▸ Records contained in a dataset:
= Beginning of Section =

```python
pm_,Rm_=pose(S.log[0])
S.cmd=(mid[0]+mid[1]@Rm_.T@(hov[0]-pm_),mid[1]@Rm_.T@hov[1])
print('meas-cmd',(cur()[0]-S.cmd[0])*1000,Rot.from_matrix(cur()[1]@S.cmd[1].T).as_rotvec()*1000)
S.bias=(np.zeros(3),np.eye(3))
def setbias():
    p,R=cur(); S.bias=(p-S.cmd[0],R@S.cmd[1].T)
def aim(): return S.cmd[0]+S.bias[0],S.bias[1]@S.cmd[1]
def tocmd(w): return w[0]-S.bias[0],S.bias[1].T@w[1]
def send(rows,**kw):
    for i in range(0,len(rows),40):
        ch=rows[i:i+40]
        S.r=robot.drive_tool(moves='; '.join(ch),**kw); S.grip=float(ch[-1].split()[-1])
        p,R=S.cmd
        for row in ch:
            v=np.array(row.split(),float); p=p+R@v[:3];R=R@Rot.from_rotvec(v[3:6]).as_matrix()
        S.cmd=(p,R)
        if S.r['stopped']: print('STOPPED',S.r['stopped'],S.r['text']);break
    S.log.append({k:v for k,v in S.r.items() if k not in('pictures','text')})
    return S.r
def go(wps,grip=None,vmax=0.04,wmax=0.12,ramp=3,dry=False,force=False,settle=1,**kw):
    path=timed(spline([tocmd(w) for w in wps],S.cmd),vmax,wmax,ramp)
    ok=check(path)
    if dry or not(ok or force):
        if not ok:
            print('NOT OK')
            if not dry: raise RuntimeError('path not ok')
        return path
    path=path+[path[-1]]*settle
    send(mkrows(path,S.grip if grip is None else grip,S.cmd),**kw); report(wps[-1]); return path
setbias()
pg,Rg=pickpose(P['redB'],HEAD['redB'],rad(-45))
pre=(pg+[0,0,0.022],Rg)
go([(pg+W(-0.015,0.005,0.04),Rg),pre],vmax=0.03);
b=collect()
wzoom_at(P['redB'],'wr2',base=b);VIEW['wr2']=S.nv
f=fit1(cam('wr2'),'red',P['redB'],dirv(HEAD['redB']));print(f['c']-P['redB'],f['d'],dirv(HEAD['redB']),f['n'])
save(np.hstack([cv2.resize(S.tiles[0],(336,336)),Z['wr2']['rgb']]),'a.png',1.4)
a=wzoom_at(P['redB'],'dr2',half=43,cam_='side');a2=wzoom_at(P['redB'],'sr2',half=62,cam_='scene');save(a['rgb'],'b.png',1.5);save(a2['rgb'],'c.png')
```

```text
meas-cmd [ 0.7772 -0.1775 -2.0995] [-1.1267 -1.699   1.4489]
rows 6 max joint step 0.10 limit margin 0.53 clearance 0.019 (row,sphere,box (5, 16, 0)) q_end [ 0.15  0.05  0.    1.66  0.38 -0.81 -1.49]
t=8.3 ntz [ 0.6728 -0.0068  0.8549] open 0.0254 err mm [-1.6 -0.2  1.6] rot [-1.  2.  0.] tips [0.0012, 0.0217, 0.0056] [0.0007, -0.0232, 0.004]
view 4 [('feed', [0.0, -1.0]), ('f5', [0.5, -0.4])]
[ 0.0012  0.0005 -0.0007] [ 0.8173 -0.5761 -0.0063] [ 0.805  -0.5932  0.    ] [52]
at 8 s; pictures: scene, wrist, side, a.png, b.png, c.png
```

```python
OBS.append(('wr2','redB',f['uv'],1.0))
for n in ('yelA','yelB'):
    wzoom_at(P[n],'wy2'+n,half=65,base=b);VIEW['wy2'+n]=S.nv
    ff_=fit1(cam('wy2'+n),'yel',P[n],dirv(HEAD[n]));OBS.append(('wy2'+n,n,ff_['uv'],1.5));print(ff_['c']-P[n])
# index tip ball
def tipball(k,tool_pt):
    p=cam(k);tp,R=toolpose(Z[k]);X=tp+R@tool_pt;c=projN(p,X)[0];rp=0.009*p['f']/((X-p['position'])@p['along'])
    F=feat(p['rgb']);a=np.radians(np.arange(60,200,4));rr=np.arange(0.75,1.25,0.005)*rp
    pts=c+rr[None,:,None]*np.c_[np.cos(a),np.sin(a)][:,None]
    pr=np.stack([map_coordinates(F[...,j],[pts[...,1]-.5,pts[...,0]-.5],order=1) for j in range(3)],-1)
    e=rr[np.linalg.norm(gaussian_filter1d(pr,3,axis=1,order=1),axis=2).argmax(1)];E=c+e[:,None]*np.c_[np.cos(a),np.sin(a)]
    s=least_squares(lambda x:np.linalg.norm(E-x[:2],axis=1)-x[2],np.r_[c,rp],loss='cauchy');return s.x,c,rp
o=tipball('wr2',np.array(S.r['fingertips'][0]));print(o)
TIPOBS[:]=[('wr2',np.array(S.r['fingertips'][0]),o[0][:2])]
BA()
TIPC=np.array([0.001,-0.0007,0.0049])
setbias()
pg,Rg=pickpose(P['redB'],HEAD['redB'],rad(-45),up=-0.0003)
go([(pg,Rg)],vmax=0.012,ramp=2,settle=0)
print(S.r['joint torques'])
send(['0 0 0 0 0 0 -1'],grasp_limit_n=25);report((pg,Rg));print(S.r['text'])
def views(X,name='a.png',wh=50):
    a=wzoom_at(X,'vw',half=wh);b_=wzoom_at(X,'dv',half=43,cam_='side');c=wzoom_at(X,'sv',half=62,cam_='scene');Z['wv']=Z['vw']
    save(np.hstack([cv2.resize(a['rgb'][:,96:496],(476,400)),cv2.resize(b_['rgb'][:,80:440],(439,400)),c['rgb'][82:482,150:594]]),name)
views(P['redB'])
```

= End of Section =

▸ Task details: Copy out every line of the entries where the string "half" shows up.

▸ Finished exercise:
a=wzoom_at(P['redB'],'dr2',half=43,cam_='side');a2=wzoom_at(P['redB'],'sr2',half=62,cam_='scene');save(a['rgb'],'b.png',1.5);save(a2['rgb'],'c.png')
    wzoom_at(P[n],'wy2'+n,half=65,base=b);VIEW['wy2'+n]=S.nv
    a=wzoom_at(X,'vw',half=wh);b_=wzoom_at(X,'dv',half=43,cam_='side');c=wzoom_at(X,'sv',half=62,cam_='scene');Z['wv']=Z['vw']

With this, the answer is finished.